Metformina: uno studio di interazione farmaco-farmaco condotto in volontari sani ha valutato la
farmacocinetica plasmatica allo stato stazionario della metformina alla dose di 500 mg due volte al giorno e
del topiramato alla dose di 100 mg due volte al giorno, sia dopo somministrazione di metformina da sola che
di metformina e topiramato simultaneamente. I risultati di questo studio indicano che la Cmax media e l’AUC
0-12h della metformina sono aumentate rispettivamente del 18% e del 25%, mentre la CL/F media è diminuita
del 20 % dopo co-somministrazione di metformina e topiramato. La rilevanza clinica dell’effetto del
topiramato sulla farmacocinetica della metformina non è chiara. La clearance plasmatica orale del topiramato
appare ridotta dopo co-somministrazione di metformina. L’entità della variazione della clearance è
sconosciuta. La rilevanza clinica dell’effetto della metformina sulla farmacocinetica del topiramato non è
chiara. Quando il topiramato viene aggiunto o eliminato in pazienti in terapia con metformina, è opportuno
seguire attentamente il monitoraggio routinario dello stato diabetico dei pazienti.
Alcool: gli effetti a livello del sistema nervoso centrale possono aumentare con l’uso concomitante di alcol.
Si raccomanda di non usare il topiramato in associazione con alcol o con altri depressivi del sistema nervoso
centrale.
Pioglitazone: la farmacocinetica allo stato stazionario del topiramato non è risultata influenzata in modo
significativo dalla somministrazione concomitante di pioglitazone.

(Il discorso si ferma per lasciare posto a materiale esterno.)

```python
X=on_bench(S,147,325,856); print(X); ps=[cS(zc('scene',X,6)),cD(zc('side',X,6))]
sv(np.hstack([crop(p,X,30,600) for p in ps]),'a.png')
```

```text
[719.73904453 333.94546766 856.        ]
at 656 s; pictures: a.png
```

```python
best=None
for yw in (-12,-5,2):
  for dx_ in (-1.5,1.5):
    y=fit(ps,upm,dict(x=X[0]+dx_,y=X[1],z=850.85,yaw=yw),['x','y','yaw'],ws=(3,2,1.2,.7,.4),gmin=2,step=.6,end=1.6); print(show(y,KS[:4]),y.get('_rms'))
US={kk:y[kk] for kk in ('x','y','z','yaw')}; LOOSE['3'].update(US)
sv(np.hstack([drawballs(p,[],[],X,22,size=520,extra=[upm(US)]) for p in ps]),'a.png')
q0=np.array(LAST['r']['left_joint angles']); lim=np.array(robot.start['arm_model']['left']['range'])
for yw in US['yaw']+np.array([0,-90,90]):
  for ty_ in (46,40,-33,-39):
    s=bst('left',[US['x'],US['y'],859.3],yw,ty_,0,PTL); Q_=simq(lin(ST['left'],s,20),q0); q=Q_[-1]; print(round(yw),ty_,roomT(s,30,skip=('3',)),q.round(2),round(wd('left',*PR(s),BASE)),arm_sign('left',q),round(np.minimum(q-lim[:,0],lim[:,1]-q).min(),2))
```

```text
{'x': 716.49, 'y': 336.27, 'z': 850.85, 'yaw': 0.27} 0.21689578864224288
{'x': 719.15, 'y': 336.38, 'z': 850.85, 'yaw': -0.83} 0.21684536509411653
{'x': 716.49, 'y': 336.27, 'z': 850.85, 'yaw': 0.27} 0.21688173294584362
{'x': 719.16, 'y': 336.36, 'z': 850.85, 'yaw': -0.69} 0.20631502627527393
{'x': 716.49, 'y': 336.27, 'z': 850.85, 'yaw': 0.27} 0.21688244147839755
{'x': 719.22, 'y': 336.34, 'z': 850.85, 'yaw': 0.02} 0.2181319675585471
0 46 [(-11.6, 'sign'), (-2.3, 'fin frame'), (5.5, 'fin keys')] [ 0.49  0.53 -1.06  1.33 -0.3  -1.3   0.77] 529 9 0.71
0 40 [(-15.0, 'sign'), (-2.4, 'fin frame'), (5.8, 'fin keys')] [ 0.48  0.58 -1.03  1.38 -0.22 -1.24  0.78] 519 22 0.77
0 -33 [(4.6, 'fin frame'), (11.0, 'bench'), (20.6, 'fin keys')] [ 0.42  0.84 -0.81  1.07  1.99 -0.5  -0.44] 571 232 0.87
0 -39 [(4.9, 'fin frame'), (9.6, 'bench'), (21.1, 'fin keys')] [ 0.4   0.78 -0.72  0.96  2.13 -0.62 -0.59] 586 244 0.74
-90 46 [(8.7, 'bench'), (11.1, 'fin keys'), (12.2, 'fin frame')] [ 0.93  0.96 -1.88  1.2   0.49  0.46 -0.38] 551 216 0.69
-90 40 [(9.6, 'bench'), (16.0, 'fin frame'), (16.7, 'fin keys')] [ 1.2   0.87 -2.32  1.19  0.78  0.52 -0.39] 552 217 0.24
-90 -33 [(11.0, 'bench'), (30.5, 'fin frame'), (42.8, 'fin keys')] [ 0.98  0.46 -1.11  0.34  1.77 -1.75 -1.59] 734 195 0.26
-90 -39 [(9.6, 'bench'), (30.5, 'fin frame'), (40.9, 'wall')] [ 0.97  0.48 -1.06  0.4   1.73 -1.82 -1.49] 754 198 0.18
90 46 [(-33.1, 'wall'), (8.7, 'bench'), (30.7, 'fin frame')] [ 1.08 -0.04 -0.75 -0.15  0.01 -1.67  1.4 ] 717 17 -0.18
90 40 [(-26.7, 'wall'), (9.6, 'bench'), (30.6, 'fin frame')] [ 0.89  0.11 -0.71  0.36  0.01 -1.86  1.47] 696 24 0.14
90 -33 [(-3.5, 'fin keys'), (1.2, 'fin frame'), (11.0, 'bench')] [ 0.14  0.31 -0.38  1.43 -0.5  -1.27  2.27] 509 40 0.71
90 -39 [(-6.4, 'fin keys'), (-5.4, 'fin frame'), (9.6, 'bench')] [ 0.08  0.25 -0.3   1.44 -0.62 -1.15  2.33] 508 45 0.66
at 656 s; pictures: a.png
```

Il topiramato causa una riduzione del
15% dell’esposizione al pioglitazone e dell’esposizione agli idrossi- e cheto-metaboliti attivi (ma meno
potenti) del pioglitazone, pari rispettivamente al 16 e al 60%. La rilevanza clinica di questi dati non è nota.
Quando il topiramato viene aggiunto alla terapia con pioglitazone o quando il pioglitazone viene aggiunto o
eliminato dalla terapia con il topiramato, è necessario seguire attentamente il monitoraggio routinario dello
stato diabetico dei pazienti.
Glibenclamide: gli studi di interazione farmacocinetica nei pazienti con diabete mellito di tipo II hanno
mostrato una riduzione del 25% dell’AUC della glibenclamide dopo introduzione del topiramato (150
mg/die) nella terapia con glibenclamide (5 mg/die). Anche l’esposizione sistemica dei metaboliti attivi della
glibenclamide è risultata ridotta, mentre la farmacocinetica allo stato stazionario del topiramato non è stata
influenzata. Quando il topiramato viene aggiunto alla terapia con glibenclamide o quando la glibenclamide
viene aggiunto ad una terapia in corso con il topiramato, è necessario eseguire un attento monitoraggio per
assicurare uno adeguato controllo del diabete mellito.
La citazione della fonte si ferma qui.